原来,裴娜真正的身份乃是席尧的妻子,裴娜甘愿做陆湛情妇的原因是为了帮助丈夫夺取“陆氏”的所有股份。
裴娜利用陆湛对她的信任,盗取了公司所有的印章,同时以不经意的方式骗陆湛签下了财产转让书。
陆湛失去一切,懊悔万分,裴娜又重新回到了席尧身边。
在席尧即将接管“陆氏”的时刻,一直对陆湛不离不弃的陆妻却在此时陪同丈夫以及公司内忠厚的员工戚中天控告席尧与裴娜的恶劣行径。
裴娜因为深爱席尧才会帮助席尧做这一切,她从没有想到会面临这种困境,她开始畏惧退缩,她劝告丈夫收手。
席尧一心想要夺取“陆氏”,他已经拥有“陆氏”的所有股权,对于陆湛夫妇的指控,他根本没有放在眼底。
然而,“陆氏”董事局对于席尧卑劣谋取“陆氏”的事深信不疑,可席尧拥有着公司的股权,董事局两方为难。
为了不让董事局与商业调查科查到证据,席尧私自将陆湛与裴娜所生的孩子送进了孤儿院。
裴娜得知后,痛苦万分,她告诉席尧,这个孩子也有可能是她与席尧的孩子,因为那段时间,裴娜同时都和两个男人发生过关系,可席尧根本就不在乎。

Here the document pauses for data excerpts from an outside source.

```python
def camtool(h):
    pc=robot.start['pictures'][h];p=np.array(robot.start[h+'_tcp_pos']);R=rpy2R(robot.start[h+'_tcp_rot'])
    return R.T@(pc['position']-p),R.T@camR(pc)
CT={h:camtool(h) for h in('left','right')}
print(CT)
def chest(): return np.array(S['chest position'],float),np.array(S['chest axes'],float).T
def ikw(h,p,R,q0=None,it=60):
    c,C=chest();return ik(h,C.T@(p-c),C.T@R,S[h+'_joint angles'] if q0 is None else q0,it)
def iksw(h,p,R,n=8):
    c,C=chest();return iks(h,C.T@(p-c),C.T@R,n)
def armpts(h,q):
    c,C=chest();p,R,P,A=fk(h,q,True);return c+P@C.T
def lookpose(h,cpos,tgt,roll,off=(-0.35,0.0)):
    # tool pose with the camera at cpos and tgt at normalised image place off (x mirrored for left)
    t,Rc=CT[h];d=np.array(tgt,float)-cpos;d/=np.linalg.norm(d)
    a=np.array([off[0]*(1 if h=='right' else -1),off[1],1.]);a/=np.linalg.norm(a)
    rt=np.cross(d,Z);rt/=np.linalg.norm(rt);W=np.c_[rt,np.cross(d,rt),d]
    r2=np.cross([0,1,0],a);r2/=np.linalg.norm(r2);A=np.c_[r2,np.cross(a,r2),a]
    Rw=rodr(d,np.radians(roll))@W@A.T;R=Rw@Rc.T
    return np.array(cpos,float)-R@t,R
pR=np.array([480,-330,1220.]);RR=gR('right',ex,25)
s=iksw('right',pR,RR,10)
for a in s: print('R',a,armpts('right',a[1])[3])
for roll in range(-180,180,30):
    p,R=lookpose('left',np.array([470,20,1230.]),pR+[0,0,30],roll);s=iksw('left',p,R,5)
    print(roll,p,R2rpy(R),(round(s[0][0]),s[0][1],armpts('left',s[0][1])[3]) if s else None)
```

时间缓缓流逝,席尧与陆家终日在为“陆氏”股份的事争斗不休。
次年,裴娜再次怀孕,她为席尧生了一个男孩,自此,她一直呆在家中,见丈夫整天为争夺“陆氏”而忙碌,她时常与席尧争吵。
直到裴娜的儿子八岁,经历大大小小的官司与纷争,席尧终于打败了陆湛夫妇,彻底从法律上赢得了“陆氏”。
席尧将“陆氏”改为了“席氏集团”。
陆湛由于经受不住打击,心脏病发作死亡,陆妻四年前帮陆湛生了一对双胞胎女儿,由于高龄,加之心理负担严重,身体一直虚弱,在陆湛死后不久,亦郁郁而终。